Desk editor's note, referee report, simulated authors' rebuttal, and a circularity audit. Tearing a paper down is the easy half of reading it; the pith above is the substance, this is the friction.

Desk Editor's Note private letter to a colleague

They've shown LTQO for AKLT on the hexagonal and Lieb lattices by adapting the 1988 polymer expansion, with the key being whether the decay stays uniformly exponential after the lattice tweaks.

read the letter

The main point is that the authors prove local topological quantum order for the AKLT models on the hexagonal and Lieb lattices. They show the finite volume ground states are close to a unique infinite volume ground state with uniform exponential error decay in the distance to the boundary. This is new because these lattices had not been treated before with this property. The 1988 Kennedy-Lieb-Tasaki polymer representation is adapted here with lattice-specific changes to the polymer activities and boundary terms to make the indistinguishability hold. The work does well by providing the detailed analysis needed for the different site coordinations in these models. The hexagonal lattice has uniform degree three, while the Lieb has a checkerboard-like structure with mixed degrees, so the modifications are not trivial. The soft spot, if there is one, lies in confirming that the exponential decay remains uniform and free of polynomial prefactors or lattice-dependent rates after the modifications. The stress-test note flags that the altered polymer shapes could impact the convergence, but the paper claims to handle this through careful choice of the absorbing volumes and control of the expansion. This is for specialists in rigorous quantum spin systems who follow the development of topological order proofs. Someone extending these results to other 2D lattices would benefit from the explicit adaptations shown. It deserves a serious referee because the claims are grounded in prior work and add specific new cases with potential implications for gap stability. I recommend sending it for peer review.

Referee Report

1 major / 1 minor

Summary. The paper proves that the ground states of the AKLT models on the hexagonal and Lieb lattices satisfy the local topological quantum order (LTQO) condition. This follows from showing that finite-volume ground state expectations are indistinguishable from those of a unique infinite-volume ground state, with the error decaying exponentially in the distance from the observable support to the volume boundary. The proof involves lattice-specific modifications to the polymer representation of the ground states from Kennedy, Lieb, and Tasaki (1988). As a corollary, the spectral gap is stable under small, sufficiently decaying perturbations.

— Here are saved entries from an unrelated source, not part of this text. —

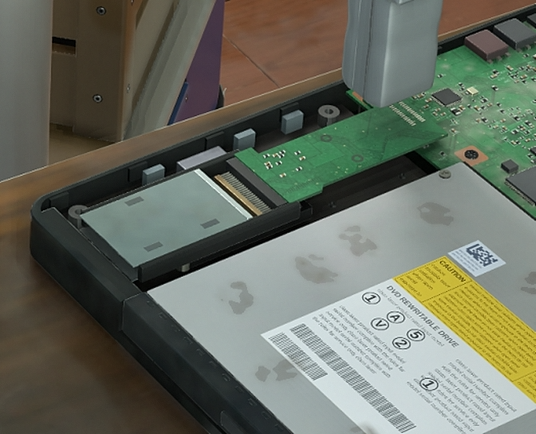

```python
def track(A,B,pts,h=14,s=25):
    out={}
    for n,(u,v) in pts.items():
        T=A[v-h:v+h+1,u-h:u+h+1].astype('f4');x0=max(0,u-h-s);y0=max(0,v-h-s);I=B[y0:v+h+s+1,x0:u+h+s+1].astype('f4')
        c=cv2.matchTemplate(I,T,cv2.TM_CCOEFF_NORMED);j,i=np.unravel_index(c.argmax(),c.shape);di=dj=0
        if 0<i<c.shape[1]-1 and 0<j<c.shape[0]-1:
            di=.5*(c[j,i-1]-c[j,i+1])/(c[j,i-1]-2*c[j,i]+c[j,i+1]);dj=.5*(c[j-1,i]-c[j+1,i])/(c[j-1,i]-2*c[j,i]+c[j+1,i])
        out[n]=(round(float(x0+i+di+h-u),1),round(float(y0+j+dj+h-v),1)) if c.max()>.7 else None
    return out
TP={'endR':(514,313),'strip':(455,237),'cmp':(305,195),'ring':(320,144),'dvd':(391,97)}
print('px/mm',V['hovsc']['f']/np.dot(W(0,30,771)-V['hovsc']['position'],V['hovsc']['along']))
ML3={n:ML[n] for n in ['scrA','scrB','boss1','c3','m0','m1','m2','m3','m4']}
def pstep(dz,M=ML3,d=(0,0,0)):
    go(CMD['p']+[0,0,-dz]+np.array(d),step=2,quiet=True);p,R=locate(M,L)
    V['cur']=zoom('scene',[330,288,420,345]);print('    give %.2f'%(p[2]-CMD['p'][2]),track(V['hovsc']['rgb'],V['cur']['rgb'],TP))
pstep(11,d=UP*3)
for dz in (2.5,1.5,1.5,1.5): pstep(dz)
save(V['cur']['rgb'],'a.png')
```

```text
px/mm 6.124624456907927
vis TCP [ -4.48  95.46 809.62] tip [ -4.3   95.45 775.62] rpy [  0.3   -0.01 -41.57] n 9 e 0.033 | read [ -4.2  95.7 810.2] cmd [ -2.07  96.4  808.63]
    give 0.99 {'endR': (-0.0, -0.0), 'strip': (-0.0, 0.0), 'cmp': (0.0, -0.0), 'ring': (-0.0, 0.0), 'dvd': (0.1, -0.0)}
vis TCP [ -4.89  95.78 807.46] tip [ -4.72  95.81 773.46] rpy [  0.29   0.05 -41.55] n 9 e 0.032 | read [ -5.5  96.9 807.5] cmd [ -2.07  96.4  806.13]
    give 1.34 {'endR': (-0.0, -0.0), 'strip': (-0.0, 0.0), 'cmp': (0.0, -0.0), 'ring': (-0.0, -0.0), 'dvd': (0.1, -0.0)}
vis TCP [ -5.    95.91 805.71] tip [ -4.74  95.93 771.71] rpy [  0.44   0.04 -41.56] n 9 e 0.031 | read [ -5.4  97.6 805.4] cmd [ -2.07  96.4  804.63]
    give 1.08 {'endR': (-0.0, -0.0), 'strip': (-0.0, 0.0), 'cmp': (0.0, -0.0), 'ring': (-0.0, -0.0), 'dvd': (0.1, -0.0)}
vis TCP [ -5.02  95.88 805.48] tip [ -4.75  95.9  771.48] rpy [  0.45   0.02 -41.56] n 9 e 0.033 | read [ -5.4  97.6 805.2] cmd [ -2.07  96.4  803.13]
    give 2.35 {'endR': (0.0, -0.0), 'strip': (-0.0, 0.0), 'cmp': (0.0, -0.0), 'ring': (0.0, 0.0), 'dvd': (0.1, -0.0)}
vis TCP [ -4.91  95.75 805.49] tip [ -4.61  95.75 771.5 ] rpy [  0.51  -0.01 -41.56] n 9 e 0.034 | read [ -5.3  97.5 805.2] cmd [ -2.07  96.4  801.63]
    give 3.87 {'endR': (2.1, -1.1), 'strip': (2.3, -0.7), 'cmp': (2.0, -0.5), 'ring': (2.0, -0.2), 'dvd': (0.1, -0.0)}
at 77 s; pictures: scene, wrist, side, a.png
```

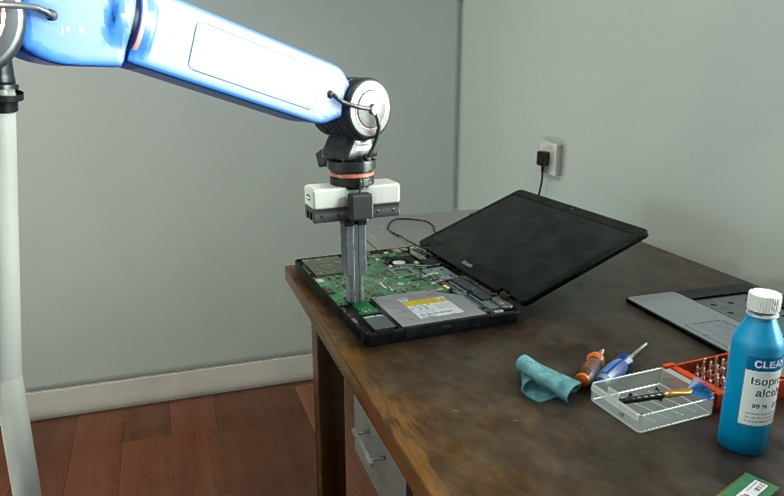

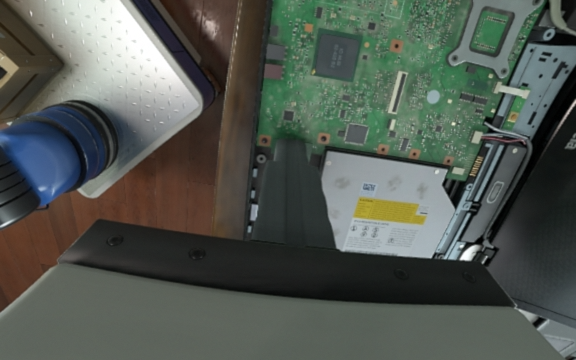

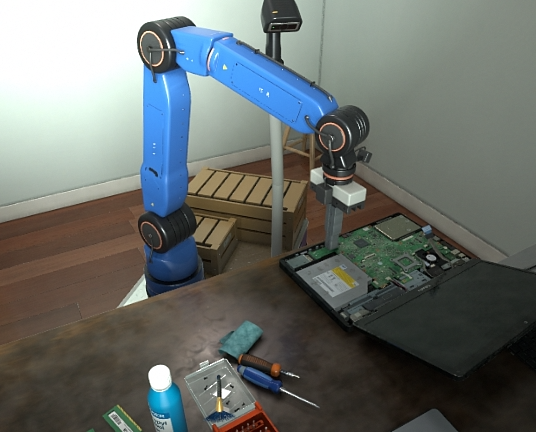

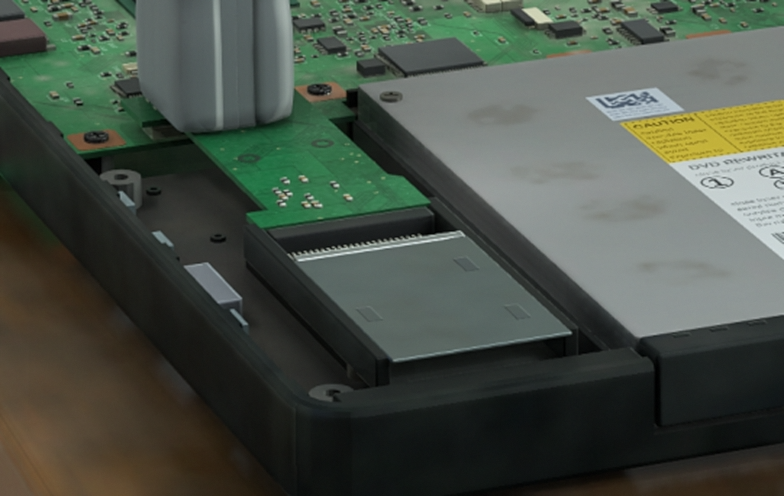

Significance. If the central claims hold, this result is significant for the field of quantum spin systems and topological phases. It extends the LTQO property and gap stability to the hexagonal lattice (relevant for 2D antiferromagnets) and the Lieb lattice (with its unique coordination). The manuscript's strength lies in providing the detailed modifications to the 1988 polymer expansion to achieve the required uniform exponential decay, which is a non-trivial technical achievement. This could serve as a model for analyzing other lattices where direct application of prior results fails due to geometry.

major comments (1)

[Polymer representation analysis (detailed in the main technical section)] The central claim of uniform exponential decay ||<O>_Λ - <O>_∞|| ≤ C exp(−dist(supp(O),∂Λ)/ξ) with ξ, C independent of the absorbing sequence Λ_n relies on the modified polymer expansion. The paper needs to explicitly verify that for the hexagonal lattice's 3-regular structure and the Lieb lattice's mixed 2/4-regular vertices, the polymer activities satisfy submultiplicativity with constants allowing convergence in a radius that ensures no lattice-dependent prefactors or loss of uniformity in the decay rate. This is load-bearing for the indistinguishability and thus for LTQO.

minor comments (1)

[Abstract] The abstract is dense and could benefit from separating the main result from the method and corollary for better readability.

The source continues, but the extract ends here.